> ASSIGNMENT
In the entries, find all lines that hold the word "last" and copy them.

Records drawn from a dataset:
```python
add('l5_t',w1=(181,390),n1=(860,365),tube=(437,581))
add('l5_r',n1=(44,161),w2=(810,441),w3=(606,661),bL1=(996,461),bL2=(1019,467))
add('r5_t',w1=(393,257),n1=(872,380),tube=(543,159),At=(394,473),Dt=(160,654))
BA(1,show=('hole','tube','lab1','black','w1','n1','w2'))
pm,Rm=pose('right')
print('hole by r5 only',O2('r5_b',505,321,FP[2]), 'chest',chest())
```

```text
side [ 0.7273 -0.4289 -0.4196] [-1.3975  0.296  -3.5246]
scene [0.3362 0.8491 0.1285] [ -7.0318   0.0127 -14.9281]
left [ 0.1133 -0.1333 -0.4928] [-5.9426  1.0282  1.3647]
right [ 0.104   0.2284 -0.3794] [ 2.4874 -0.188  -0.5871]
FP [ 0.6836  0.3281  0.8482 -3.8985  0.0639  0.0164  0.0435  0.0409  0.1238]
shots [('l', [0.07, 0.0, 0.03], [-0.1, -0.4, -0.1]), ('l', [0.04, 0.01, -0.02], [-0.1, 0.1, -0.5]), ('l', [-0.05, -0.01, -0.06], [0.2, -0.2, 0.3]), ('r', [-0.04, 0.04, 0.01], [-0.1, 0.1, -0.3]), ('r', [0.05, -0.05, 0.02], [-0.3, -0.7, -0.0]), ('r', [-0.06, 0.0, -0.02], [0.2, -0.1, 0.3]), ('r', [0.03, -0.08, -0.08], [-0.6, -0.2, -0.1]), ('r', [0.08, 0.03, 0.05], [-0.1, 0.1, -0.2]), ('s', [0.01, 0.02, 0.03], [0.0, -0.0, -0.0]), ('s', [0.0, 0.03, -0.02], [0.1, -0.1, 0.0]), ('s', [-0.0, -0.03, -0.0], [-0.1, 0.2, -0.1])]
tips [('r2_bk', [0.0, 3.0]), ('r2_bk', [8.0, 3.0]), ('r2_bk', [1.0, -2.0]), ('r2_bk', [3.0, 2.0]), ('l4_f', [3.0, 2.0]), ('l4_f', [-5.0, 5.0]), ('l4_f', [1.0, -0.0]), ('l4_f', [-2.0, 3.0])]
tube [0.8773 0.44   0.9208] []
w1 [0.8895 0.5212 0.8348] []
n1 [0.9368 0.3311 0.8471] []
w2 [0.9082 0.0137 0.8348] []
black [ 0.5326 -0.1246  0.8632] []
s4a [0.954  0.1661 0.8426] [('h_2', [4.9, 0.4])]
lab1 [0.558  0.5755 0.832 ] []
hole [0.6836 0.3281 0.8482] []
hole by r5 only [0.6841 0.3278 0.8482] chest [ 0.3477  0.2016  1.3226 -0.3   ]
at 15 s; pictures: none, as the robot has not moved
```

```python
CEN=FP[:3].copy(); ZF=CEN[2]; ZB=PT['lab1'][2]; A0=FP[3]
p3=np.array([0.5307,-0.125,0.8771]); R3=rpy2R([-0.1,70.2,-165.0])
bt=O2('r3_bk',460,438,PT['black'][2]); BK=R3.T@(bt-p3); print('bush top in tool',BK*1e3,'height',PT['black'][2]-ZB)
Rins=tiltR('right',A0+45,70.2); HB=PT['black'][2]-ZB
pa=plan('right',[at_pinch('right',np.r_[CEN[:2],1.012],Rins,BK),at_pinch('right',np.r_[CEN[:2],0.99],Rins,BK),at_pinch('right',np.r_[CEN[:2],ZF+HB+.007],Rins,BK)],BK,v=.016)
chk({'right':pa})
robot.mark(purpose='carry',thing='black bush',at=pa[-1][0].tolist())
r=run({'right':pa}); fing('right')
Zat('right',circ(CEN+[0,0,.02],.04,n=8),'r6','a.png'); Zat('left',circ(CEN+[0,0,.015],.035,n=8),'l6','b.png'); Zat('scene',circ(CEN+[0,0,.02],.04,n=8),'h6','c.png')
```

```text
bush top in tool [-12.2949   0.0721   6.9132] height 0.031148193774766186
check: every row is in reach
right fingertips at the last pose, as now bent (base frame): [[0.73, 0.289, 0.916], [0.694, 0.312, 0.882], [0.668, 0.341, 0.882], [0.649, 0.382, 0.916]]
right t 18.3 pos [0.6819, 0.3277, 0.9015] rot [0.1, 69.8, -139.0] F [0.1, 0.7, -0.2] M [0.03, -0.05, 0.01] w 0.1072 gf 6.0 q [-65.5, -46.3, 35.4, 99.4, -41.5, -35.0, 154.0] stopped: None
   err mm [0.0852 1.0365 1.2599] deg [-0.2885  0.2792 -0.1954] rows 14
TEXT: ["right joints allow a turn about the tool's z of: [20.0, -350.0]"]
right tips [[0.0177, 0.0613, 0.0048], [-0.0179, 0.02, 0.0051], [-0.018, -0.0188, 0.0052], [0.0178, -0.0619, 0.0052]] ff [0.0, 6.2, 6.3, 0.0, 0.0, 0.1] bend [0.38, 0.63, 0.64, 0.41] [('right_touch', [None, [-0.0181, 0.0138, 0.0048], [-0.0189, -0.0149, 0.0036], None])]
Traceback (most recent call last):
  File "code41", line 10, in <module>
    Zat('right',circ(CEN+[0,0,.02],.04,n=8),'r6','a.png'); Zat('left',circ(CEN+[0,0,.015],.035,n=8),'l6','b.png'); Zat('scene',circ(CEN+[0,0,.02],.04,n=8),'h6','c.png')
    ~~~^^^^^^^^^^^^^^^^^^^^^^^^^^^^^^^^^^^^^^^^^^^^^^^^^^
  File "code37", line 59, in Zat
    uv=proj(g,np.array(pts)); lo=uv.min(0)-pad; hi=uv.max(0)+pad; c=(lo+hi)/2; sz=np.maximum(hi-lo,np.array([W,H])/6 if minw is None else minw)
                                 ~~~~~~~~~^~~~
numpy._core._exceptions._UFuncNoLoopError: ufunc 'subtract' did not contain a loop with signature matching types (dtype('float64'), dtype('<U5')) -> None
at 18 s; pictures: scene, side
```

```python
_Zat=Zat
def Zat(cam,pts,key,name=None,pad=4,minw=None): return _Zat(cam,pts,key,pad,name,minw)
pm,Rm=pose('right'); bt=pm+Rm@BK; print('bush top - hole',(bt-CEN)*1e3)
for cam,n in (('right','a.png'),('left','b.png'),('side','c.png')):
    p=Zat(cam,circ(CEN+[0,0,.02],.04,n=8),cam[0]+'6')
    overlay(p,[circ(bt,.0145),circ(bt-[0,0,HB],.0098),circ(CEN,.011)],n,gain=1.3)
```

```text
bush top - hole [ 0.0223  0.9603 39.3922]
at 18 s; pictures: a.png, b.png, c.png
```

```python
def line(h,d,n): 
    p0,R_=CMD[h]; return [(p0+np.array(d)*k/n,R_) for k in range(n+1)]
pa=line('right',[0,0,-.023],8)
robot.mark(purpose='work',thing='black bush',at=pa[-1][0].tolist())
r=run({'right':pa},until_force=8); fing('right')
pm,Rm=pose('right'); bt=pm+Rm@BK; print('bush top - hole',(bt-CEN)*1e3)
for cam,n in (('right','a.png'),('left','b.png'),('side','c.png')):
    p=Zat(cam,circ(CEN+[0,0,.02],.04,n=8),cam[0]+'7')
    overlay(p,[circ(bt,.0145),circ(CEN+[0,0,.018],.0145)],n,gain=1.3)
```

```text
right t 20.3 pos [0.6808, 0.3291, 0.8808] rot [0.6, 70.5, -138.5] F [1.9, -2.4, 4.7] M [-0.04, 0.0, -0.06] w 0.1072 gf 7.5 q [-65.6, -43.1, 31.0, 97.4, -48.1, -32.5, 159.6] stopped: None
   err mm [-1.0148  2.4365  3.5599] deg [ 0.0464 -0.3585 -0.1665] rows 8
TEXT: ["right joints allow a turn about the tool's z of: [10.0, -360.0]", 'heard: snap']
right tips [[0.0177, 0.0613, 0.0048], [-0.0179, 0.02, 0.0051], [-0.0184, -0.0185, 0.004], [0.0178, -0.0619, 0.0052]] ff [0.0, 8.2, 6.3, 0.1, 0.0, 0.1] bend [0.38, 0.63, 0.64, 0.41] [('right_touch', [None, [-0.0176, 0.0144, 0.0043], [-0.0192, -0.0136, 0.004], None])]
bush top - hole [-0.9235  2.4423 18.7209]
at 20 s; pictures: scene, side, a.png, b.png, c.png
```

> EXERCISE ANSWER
right fingertips at the last pose, as now bent (base frame): [[0.73, 0.289, 0.916], [0.694, 0.312, 0.882], [0.668, 0.341, 0.882], [0.649, 0.382, 0.916]]
Traceback (most recent call last):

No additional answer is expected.